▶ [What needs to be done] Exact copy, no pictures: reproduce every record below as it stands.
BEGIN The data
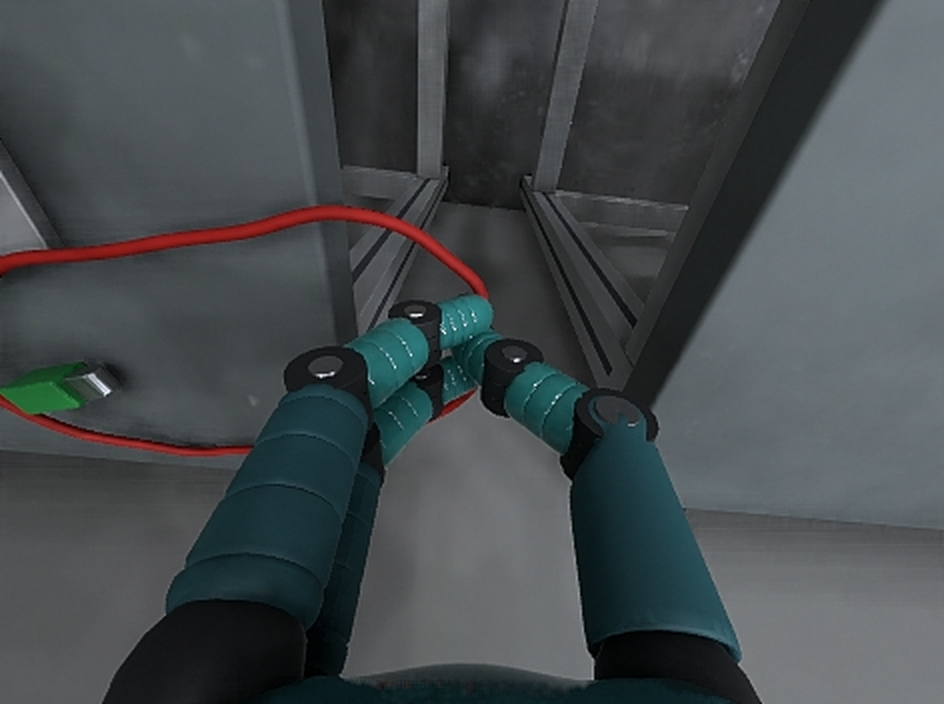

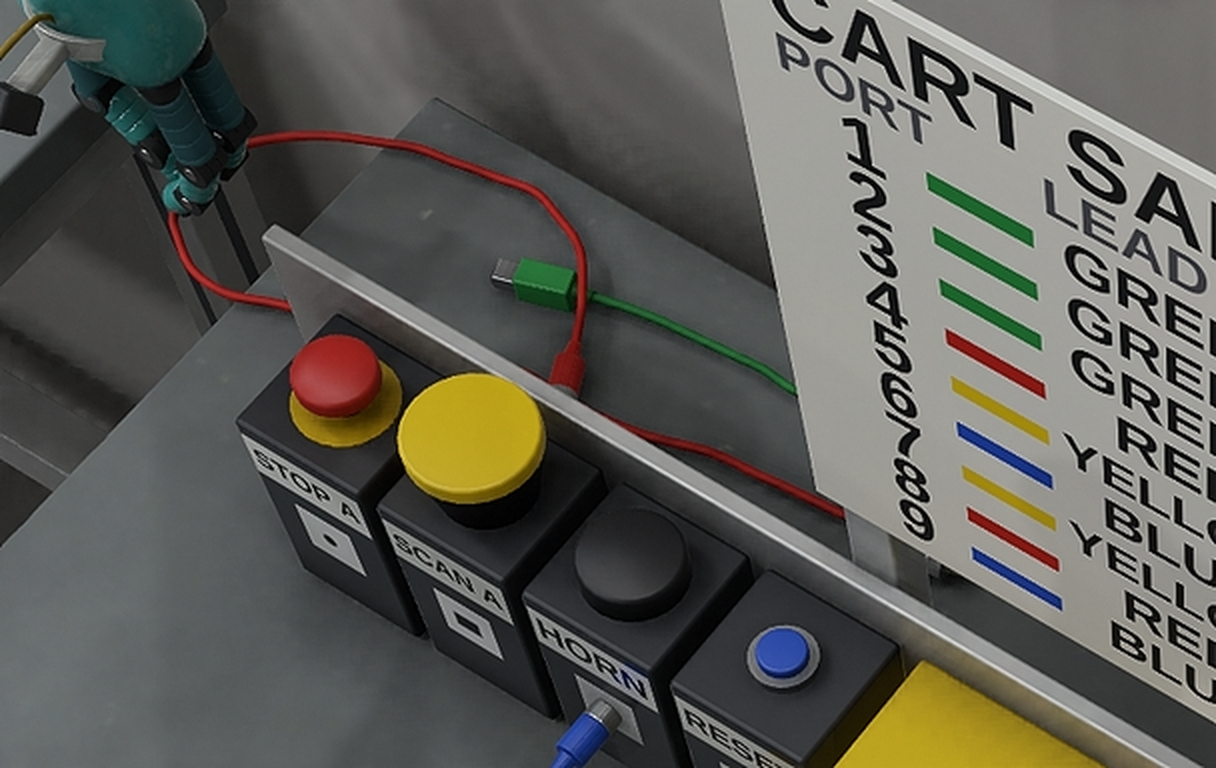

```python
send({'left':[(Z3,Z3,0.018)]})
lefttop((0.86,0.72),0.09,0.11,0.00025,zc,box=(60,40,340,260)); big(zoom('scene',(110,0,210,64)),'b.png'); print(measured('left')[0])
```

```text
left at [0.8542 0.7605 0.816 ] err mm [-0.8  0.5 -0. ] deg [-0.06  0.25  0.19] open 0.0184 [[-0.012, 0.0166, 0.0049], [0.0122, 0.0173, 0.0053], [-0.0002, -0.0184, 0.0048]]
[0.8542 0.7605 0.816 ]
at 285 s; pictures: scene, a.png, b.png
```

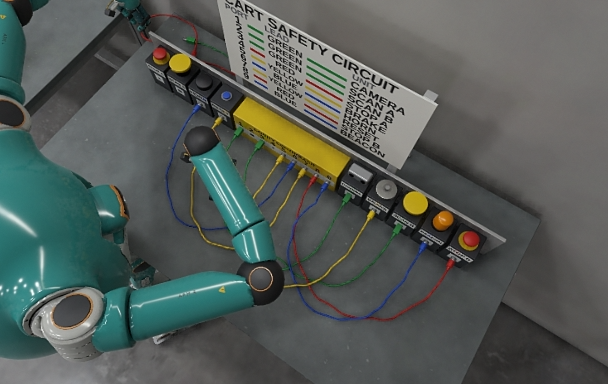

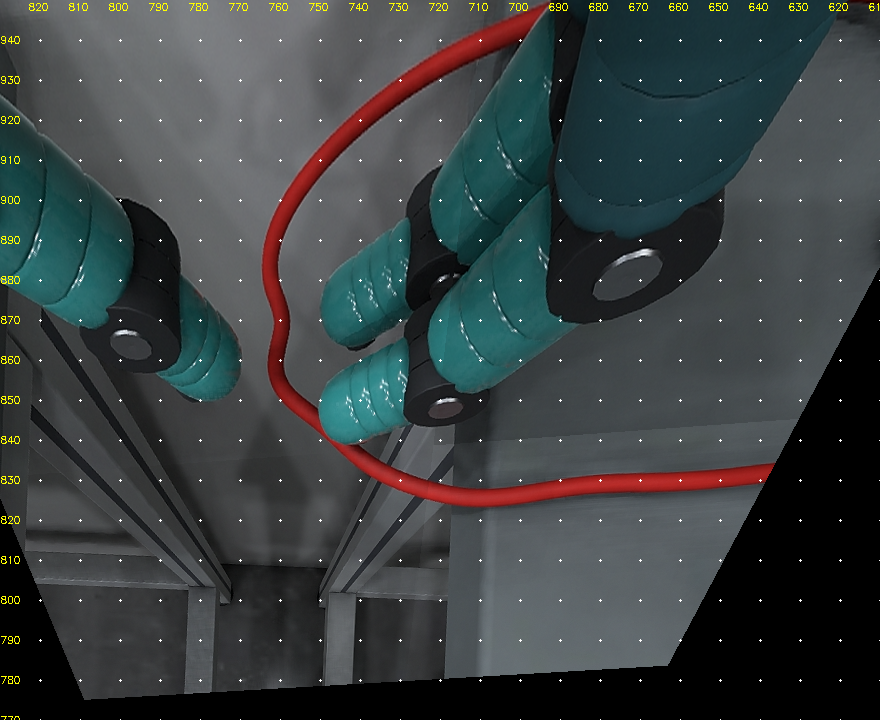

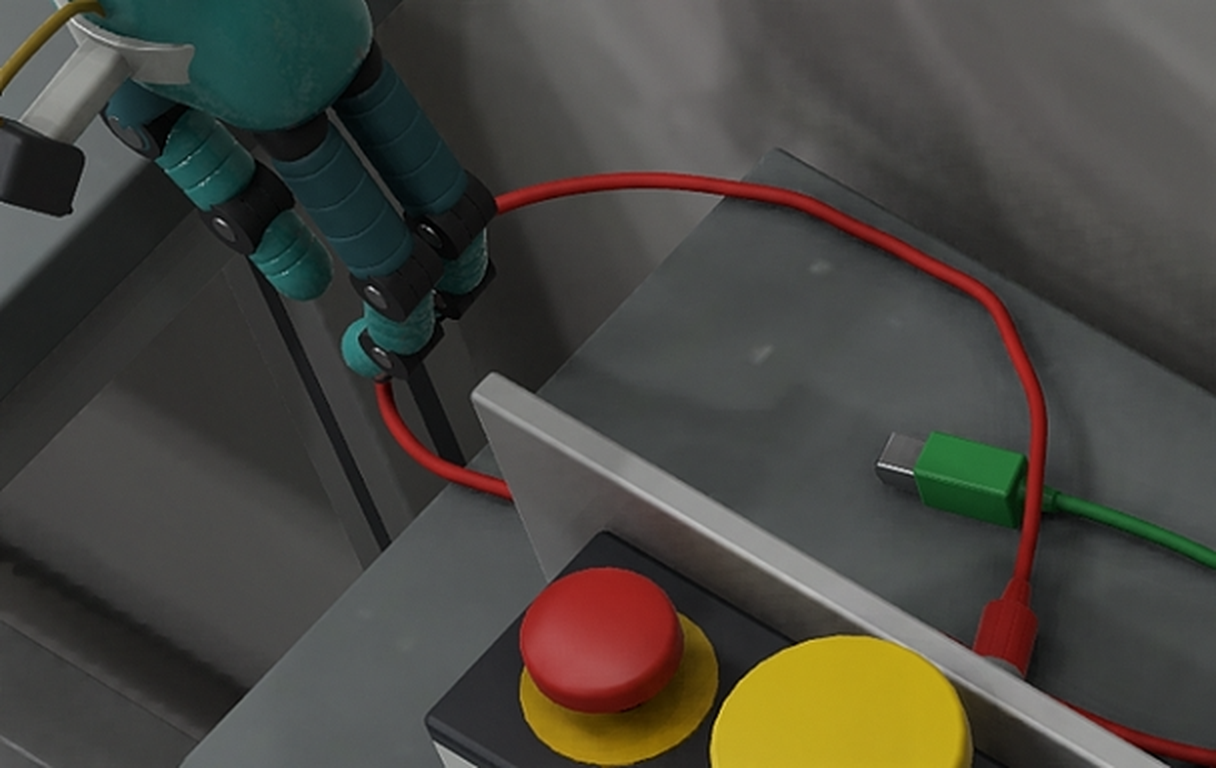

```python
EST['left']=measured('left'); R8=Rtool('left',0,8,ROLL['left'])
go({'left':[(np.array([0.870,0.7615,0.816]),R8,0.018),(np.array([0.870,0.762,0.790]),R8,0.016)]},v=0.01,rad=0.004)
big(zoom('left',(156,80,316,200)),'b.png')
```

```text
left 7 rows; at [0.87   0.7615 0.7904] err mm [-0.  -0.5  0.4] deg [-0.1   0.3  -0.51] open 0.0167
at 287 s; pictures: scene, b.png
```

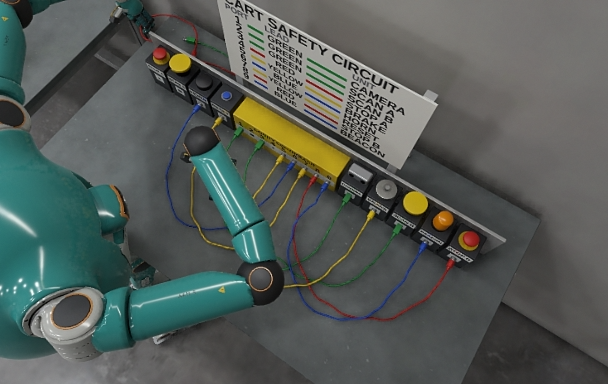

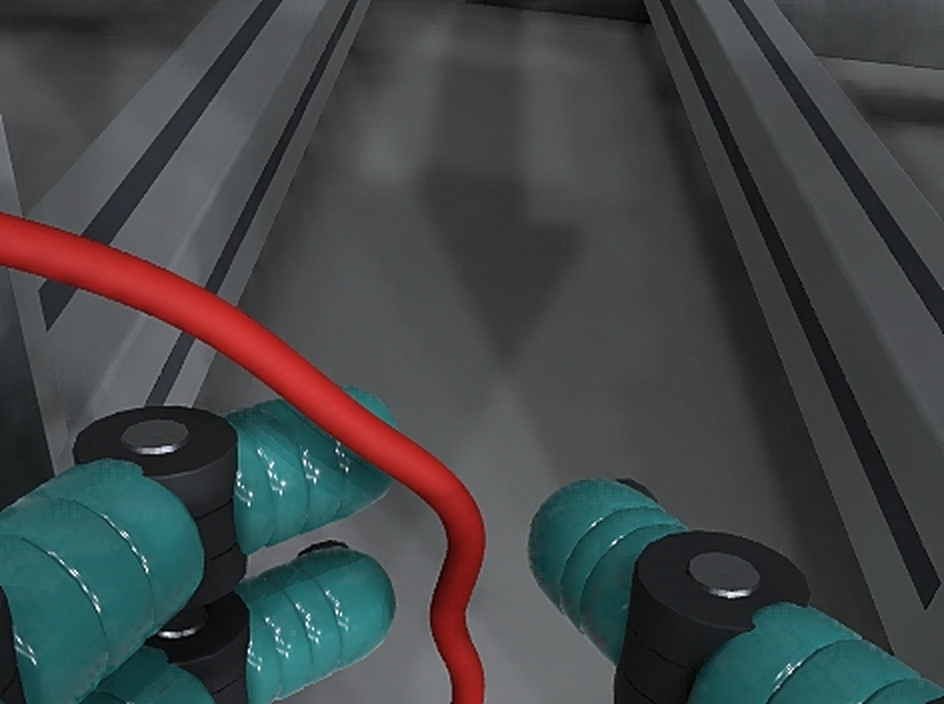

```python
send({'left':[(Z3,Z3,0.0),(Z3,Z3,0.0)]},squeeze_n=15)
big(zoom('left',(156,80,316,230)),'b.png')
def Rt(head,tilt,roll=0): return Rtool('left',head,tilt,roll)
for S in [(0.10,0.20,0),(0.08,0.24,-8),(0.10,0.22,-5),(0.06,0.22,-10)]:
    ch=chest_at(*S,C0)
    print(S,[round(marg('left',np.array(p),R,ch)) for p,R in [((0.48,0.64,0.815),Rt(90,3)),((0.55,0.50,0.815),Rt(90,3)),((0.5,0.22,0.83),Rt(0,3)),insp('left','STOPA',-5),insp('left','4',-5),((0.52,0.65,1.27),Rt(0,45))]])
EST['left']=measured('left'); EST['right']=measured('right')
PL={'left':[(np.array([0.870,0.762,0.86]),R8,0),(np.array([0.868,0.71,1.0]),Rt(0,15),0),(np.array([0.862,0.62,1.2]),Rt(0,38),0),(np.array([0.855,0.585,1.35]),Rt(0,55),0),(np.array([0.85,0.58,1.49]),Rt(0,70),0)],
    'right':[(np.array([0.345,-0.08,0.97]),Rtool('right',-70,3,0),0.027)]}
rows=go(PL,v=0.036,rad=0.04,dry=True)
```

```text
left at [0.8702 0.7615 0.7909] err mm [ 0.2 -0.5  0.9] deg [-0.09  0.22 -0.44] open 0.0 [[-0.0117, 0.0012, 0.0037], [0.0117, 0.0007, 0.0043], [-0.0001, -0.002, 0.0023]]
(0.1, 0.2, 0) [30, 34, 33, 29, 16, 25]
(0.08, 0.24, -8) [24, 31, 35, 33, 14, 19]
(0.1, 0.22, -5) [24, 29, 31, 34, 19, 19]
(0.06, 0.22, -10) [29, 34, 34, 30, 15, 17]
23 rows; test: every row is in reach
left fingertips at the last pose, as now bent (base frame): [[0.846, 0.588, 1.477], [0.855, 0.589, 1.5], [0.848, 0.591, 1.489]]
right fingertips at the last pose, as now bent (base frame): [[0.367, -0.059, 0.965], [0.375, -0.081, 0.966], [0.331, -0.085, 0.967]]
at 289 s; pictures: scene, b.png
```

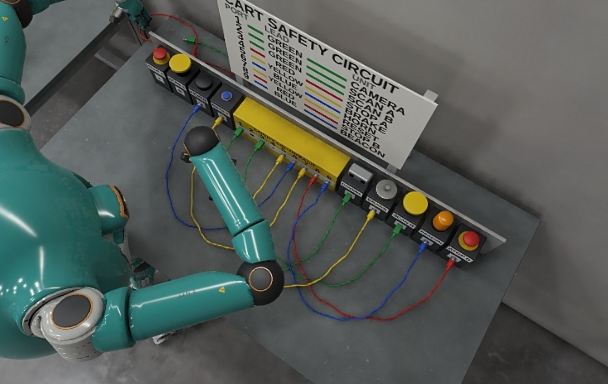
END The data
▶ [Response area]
```python
send({'left':[(Z3,Z3,0.018)]})
lefttop((0.86,0.72),0.09,0.11,0.00025,zc,box=(60,40,340,260)); big(zoom('scene',(110,0,210,64)),'b.png'); print(measured('left')[0])
```

```text
left at [0.8542 0.7605 0.816 ] err mm [-0.8  0.5 -0. ] deg [-0.06  0.25  0.19] open 0.0184 [[-0.012, 0.0166, 0.0049], [0.0122, 0.0173, 0.0053], [-0.0002, -0.0184, 0.0048]]
[0.8542 0.7605 0.816 ]
at 285 s; pictures: scene, a.png, b.png
```




```python
EST['left']=measured('left'); R8=Rtool('left',0,8,ROLL['left'])
go({'left':[(np.array([0.870,0.7615,0.816]),R8,0.018),(np.array([0.870,0.762,0.790]),R8,0.016)]},v=0.01,rad=0.004)
big(zoom('left',(156,80,316,200)),'b.png')
```

```text
left 7 rows; at [0.87   0.7615 0.7904] err mm [-0.  -0.5  0.4] deg [-0.1   0.3  -0.51] open 0.0167
at 287 s; pictures: scene, b.png
```



```python
send({'left':[(Z3,Z3,0.0),(Z3,Z3,0.0)]},squeeze_n=15)
big(zoom('left',(156,80,316,230)),'b.png')
def Rt(head,tilt,roll=0): return Rtool('left',head,tilt,roll)
for S in [(0.10,0.20,0),(0.08,0.24,-8),(0.10,0.22,-5),(0.06,0.22,-10)]:
    ch=chest_at(*S,C0)
    print(S,[round(marg('left',np.array(p),R,ch)) for p,R in [((0.48,0.64,0.815),Rt(90,3)),((0.55,0.50,0.815),Rt(90,3)),((0.5,0.22,0.83),Rt(0,3)),insp('left','STOPA',-5),insp('left','4',-5),((0.52,0.65,1.27),Rt(0,45))]])
EST['left']=measured('left'); EST['right']=measured('right')
PL={'left':[(np.array([0.870,0.762,0.86]),R8,0),(np.array([0.868,0.71,1.0]),Rt(0,15),0),(np.array([0.862,0.62,1.2]),Rt(0,38),0),(np.array([0.855,0.585,1.35]),Rt(0,55),0),(np.array([0.85,0.58,1.49]),Rt(0,70),0)],
    'right':[(np.array([0.345,-0.08,0.97]),Rtool('right',-70,3,0),0.027)]}
rows=go(PL,v=0.036,rad=0.04,dry=True)
```

```text
left at [0.8702 0.7615 0.7909] err mm [ 0.2 -0.5  0.9] deg [-0.09  0.22 -0.44] open 0.0 [[-0.0117, 0.0012, 0.0037], [0.0117, 0.0007, 0.0043], [-0.0001, -0.002, 0.0023]]
(0.1, 0.2, 0) [30, 34, 33, 29, 16, 25]
(0.08, 0.24, -8) [24, 31, 35, 33, 14, 19]
(0.1, 0.22, -5) [24, 29, 31, 34, 19, 19]
(0.06, 0.22, -10) [29, 34, 34, 30, 15, 17]
23 rows; test: every row is in reach
left fingertips at the last pose, as now bent (base frame): [[0.846, 0.588, 1.477], [0.855, 0.589, 1.5], [0.848, 0.591, 1.489]]
right fingertips at the last pose, as now bent (base frame): [[0.367, -0.059, 0.965], [0.375, -0.081, 0.966], [0.331, -0.085, 0.967]]
at 289 s; pictures: scene, b.png
```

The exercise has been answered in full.